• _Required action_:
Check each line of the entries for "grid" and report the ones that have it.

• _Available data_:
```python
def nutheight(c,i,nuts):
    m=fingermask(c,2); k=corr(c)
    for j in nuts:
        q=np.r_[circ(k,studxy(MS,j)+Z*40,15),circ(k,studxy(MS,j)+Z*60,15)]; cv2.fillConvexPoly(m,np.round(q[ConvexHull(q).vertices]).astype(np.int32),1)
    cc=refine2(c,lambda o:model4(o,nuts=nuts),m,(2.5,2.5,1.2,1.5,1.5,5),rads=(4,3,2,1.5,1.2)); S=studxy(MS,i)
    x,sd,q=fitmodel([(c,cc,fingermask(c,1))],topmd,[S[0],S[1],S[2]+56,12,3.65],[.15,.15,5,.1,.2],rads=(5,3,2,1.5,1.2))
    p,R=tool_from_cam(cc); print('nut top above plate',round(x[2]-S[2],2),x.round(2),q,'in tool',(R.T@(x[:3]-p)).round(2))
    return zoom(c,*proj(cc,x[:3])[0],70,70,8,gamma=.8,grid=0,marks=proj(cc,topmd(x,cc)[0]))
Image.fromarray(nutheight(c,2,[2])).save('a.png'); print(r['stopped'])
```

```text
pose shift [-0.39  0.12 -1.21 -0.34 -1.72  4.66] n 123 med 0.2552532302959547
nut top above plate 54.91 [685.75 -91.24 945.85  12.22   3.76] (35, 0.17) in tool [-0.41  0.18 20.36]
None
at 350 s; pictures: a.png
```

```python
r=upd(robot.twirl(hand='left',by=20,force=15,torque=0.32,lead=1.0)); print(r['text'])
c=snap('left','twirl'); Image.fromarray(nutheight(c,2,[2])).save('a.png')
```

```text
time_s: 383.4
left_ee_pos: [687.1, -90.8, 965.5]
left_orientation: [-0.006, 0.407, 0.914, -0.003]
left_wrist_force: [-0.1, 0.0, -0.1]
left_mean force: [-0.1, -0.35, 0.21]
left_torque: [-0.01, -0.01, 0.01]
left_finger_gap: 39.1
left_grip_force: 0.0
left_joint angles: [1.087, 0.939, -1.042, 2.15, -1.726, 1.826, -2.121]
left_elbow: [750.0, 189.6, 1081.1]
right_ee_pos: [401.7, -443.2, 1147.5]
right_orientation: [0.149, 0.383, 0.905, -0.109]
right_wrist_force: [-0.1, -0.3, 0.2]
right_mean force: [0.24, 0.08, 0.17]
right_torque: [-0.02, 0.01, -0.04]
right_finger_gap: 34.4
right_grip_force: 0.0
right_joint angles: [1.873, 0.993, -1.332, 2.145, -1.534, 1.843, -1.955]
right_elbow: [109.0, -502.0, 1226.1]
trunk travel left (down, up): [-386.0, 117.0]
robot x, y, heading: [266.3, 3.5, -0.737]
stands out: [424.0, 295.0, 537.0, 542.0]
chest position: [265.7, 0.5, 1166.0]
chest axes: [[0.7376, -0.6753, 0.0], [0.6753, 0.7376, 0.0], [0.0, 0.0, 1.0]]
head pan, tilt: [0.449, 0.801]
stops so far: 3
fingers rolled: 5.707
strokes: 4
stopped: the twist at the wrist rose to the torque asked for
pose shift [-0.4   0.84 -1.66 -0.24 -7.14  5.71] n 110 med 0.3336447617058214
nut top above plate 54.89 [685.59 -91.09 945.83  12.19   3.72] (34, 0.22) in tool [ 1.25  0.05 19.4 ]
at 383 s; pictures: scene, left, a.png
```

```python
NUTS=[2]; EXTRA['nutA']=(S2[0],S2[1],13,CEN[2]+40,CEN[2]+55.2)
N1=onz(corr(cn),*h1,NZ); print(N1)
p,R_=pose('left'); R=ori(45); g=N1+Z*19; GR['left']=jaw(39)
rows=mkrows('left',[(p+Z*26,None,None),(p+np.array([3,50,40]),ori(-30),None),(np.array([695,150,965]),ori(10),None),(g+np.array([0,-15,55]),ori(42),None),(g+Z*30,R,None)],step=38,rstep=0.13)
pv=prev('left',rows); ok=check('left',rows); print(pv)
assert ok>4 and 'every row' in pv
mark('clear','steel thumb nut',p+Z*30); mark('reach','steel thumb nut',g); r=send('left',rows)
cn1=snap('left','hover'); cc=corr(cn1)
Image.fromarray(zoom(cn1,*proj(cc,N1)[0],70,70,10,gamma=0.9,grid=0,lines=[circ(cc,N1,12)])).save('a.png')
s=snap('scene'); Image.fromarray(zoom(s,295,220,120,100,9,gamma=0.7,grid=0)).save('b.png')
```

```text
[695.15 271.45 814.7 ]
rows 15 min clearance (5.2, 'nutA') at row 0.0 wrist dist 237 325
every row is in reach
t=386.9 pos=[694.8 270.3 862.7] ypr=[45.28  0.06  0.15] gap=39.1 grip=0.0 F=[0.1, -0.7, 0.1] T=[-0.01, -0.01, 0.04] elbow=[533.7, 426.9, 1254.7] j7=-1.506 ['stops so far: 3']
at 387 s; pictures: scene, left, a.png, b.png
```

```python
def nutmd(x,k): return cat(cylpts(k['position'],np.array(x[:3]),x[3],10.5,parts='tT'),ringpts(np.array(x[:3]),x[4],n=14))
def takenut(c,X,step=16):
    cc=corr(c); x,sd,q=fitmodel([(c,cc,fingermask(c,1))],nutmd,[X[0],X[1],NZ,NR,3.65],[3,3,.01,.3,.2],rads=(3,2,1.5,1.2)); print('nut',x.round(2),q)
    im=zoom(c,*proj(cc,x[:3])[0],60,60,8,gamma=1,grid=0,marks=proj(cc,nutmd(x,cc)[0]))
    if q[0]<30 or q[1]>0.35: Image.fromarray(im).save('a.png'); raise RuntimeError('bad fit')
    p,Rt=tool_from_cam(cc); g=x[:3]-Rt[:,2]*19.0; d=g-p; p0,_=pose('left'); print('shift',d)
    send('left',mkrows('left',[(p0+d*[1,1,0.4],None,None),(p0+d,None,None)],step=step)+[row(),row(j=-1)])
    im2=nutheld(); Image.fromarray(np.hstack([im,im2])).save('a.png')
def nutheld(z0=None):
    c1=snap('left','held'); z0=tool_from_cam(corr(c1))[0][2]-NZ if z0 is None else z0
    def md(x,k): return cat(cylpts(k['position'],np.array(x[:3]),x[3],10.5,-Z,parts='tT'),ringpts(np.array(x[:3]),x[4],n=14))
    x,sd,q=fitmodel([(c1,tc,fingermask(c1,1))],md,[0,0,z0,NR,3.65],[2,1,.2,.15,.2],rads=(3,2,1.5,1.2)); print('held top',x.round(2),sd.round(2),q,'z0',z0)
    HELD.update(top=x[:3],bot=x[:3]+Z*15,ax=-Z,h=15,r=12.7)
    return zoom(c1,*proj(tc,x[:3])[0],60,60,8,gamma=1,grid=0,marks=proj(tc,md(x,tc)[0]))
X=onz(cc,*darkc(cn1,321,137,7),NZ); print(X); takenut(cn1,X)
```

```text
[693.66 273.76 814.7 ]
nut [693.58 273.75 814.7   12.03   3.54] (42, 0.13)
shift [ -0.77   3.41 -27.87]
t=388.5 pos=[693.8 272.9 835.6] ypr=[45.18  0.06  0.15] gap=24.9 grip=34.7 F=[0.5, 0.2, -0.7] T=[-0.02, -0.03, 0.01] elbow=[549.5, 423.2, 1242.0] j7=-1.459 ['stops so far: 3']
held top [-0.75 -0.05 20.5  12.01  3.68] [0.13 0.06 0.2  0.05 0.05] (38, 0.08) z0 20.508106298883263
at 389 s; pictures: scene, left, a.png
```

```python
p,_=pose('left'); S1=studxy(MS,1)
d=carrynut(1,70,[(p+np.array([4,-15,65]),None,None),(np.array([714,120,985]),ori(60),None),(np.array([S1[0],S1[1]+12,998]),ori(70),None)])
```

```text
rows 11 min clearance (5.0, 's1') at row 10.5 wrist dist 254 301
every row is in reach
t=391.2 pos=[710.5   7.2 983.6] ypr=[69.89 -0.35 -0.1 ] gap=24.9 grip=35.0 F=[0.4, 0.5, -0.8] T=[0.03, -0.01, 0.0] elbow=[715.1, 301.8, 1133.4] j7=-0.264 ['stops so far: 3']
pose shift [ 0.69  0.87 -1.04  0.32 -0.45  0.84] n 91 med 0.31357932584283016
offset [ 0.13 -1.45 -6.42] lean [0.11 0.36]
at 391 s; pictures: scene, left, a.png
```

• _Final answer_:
    return zoom(c,*proj(cc,x[:3])[0],70,70,8,gamma=.8,grid=0,marks=proj(cc,topmd(x,cc)[0]))
Image.fromarray(zoom(cn1,*proj(cc,N1)[0],70,70,10,gamma=0.9,grid=0,lines=[circ(cc,N1,12)])).save('a.png')
s=snap('scene'); Image.fromarray(zoom(s,295,220,120,100,9,gamma=0.7,grid=0)).save('b.png')
    im=zoom(c,*proj(cc,x[:3])[0],60,60,8,gamma=1,grid=0,marks=proj(cc,nutmd(x,cc)[0]))
    return zoom(c1,*proj(tc,x[:3])[0],60,60,8,gamma=1,grid=0,marks=proj(tc,md(x,tc)[0]))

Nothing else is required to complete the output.